Our timing was a little
unfortunate on our subsequent trip north from
Guadeloupe to Antigua. What should have been a
nice reach turned into a motor when the winds went
light and southerly, but we can't complain. We
still have three quarters of the fuel we filled up
with in Morocco in early November. Besides, we
had a date to meet my parents at the Grand Royal
Antiguan Hotel and nothing was going to keep us from
being there.
Believe it or not, this was the fifth time in three
and a half years that my parents have arranged a
vacation around a rendezvous with Zia. We
count it high among our blessings that they
have the means, the desire and the good health to be
able to endure the often grueling travel schedules
and numerous inconveniences required to track us
down on our adventures. This latest Antiguan
rendezvous was planned just a month ahead of time,
and perhaps our haste in the preparations was most
reflected in the quality of the hotel.
Definitely past its prime, it actually mattered very
little since we were able to anchor comfortably off
the hotel's beach and, once the northerly swell
dissipated on our second day, come and go between
the two relatively easily.
During our week
together, we mostly just hung out and enjoyed each
other's company. We shared some serious
moments
and some silly moments.
We enjoyed countless meals onboard, and two
excursions around Antigua on Zia. Despite a
strong tendency towards seasickness, my mom endured
all of this "boat time" with surprising ease.
The trip down to Falmouth, mega-yacht central, was
perhaps the most challenging. Any queasiness
she might have felt was quickly forgotten, however,
as we wandered among the multi-million dollar boats.
We found a fabulous wood
burning, brick oven pizzeria for dinner and a little
snack bar on the waterfront where the girls enjoyed
an "Obama smoothie." It consisted of chocolate
and vanilla ice cream, topped with whipped cream, to
symbolize his rise to the top, and a pineapple, to
represent his Hawaiian roots.
As is always the case,
our time with Gran and Gramps passed too quickly and
we were soon faced with saying good-bye.
Luckily, we have tentative plans to see each other
again over the summer, so that made our parting a
little easier.
With our next date
scheduled for St. Maarten just three days later, we
decided to squeeze in a trip to Barbuda.. A
quick overnight in Jolly Harbor allowed us to
replenish our groceries. We took off the next
morning, but not until after we watched a dolphin
enjoying a little breakfast swimming amongst the
anchored boats. It was our first dolphin
sighting in a long time, and quite entertaining.
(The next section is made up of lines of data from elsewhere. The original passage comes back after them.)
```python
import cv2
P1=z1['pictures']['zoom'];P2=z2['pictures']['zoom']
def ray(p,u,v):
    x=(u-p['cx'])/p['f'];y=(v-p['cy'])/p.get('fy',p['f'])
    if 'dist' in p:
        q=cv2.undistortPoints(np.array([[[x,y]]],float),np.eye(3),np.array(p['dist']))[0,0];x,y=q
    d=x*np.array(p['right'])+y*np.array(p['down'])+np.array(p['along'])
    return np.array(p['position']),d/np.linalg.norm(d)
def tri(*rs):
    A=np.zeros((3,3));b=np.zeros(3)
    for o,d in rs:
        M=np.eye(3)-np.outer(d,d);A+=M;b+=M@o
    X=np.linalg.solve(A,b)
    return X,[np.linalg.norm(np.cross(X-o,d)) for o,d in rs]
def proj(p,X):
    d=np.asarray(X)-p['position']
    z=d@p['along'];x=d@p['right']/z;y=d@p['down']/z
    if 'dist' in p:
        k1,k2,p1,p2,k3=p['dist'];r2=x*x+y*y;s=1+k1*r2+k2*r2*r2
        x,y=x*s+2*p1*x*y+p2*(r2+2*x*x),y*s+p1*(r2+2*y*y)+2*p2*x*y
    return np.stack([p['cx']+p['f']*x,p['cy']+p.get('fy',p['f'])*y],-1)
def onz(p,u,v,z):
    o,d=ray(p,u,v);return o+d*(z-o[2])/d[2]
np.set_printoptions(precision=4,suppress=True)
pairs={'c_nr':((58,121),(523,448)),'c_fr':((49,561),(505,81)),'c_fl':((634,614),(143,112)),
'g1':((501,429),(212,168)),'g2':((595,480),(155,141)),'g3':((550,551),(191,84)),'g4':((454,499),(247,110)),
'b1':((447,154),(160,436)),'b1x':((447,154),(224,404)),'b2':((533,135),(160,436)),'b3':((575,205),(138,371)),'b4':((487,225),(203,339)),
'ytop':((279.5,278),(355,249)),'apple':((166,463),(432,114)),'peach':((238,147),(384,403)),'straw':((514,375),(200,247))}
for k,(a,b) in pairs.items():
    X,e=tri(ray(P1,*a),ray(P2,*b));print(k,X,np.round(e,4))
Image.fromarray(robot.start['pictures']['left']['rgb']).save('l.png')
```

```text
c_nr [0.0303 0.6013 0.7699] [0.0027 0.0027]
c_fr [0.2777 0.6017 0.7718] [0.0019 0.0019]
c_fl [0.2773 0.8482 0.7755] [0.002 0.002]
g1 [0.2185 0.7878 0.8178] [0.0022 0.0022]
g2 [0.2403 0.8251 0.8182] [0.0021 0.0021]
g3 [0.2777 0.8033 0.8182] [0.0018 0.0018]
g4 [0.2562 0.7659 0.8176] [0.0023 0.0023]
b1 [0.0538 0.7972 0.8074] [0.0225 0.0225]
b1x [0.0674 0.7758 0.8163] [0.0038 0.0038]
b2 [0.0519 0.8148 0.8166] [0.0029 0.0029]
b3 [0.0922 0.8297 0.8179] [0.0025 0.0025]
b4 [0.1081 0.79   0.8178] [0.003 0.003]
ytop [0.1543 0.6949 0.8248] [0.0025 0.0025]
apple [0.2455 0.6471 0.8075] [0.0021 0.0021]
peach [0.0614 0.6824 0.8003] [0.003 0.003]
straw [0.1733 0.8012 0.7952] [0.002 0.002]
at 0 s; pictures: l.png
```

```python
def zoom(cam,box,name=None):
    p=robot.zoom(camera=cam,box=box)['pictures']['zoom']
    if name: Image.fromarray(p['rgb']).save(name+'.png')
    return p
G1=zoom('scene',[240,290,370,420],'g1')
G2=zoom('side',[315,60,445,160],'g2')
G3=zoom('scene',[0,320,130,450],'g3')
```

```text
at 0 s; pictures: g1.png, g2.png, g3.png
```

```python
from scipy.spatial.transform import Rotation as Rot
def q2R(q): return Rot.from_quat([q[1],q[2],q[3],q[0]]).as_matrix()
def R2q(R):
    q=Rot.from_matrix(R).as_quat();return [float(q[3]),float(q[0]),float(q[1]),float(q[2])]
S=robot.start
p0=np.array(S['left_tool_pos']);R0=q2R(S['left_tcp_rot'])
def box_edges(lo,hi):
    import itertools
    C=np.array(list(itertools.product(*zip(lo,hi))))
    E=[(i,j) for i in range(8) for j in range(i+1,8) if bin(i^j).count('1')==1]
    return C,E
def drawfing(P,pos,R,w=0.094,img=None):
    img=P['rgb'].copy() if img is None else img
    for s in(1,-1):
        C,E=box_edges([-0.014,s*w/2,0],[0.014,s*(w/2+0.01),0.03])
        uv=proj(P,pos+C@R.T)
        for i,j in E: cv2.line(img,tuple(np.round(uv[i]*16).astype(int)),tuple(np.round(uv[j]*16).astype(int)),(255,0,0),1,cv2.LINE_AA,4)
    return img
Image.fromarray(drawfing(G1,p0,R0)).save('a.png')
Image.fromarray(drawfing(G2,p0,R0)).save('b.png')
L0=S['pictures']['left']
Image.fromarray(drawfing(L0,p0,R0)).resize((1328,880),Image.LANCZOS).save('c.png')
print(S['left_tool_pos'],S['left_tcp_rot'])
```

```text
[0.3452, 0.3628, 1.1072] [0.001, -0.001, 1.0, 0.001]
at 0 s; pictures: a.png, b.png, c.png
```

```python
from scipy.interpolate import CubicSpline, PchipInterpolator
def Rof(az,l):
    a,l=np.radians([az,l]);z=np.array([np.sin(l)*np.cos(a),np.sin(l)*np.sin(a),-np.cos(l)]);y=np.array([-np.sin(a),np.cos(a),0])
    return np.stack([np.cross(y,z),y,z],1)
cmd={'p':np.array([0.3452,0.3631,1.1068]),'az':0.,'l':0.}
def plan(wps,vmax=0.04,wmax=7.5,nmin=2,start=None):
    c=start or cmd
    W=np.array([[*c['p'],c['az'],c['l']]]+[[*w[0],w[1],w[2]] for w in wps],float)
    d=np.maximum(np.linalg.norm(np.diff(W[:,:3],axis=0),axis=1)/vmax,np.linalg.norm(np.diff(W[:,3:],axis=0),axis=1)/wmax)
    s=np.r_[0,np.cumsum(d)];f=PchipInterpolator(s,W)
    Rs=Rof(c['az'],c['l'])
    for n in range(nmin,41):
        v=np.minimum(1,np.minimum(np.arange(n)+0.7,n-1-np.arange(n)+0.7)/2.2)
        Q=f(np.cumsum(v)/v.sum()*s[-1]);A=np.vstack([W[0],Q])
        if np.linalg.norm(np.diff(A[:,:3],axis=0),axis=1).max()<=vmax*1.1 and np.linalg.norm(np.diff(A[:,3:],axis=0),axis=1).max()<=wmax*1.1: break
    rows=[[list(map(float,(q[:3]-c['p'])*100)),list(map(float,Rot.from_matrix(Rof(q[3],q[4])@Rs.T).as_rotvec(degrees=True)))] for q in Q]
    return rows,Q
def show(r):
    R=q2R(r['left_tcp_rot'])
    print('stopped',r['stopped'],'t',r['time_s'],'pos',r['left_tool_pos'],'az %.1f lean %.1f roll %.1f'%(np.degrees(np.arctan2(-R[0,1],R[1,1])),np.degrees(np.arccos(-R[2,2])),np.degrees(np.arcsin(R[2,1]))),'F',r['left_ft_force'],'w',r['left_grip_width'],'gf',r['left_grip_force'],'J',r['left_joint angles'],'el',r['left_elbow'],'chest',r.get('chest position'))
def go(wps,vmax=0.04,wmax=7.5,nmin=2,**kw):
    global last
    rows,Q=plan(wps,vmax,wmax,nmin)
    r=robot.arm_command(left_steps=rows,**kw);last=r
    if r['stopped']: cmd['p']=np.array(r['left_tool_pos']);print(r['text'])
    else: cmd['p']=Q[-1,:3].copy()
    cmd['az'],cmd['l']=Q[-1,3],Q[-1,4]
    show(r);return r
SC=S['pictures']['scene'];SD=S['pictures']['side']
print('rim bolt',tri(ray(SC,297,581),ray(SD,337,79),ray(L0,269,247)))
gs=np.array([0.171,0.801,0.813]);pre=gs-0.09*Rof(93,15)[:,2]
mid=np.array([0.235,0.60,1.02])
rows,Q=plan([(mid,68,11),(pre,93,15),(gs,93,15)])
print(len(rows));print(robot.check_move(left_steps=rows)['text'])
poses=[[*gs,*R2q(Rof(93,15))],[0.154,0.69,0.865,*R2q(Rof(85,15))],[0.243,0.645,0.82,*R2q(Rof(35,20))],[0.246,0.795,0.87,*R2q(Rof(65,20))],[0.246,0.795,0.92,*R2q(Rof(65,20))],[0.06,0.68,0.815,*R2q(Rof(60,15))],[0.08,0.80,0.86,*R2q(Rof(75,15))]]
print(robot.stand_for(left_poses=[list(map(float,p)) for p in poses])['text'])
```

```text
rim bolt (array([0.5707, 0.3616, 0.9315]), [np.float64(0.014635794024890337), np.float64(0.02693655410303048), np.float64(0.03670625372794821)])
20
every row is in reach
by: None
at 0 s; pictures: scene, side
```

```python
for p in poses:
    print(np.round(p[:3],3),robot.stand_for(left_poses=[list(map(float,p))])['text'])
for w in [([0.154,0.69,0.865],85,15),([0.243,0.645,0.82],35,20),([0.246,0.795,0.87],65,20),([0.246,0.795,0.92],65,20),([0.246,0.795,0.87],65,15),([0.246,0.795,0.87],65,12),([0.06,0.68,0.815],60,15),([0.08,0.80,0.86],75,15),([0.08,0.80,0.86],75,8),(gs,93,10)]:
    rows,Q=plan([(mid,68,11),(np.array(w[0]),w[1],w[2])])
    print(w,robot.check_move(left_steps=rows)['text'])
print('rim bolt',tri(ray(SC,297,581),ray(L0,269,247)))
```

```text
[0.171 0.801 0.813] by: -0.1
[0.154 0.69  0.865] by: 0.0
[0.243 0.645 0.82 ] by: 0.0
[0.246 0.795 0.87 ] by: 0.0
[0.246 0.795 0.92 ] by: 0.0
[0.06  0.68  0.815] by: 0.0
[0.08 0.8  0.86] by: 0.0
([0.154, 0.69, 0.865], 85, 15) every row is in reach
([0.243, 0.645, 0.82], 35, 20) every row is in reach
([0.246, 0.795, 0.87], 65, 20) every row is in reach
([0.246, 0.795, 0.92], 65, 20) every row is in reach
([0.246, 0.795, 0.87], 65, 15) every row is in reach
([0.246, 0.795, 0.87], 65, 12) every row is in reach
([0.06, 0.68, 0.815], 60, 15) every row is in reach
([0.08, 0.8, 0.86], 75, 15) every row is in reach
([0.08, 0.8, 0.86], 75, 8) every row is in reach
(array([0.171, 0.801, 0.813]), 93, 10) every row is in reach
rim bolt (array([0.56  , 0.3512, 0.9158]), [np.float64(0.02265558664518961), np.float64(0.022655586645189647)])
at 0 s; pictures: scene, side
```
He surfaced right next to a catamaran anchored a few
hundred yards off our starboard side. Often
times schools of fish hang out beneath the boats,
enjoying the shade or just the added protection from
predators provided by the proximity of a large
object. We spent the next half an hour
watching this lone dolphin chasing his breakfast
around the harbor, surfacing frequently and catching
a lot of fish.
Barbuda is a small
island with a population of only 1,500 people.
14 miles long and eight miles wide, steadily pounded
by the Atlantic Ocean to windward and gently
caressed by the Caribbean Sea on the leeward side,
there is not much else to find on the island besides
pristine beaches and plenty of raw, natural beauty.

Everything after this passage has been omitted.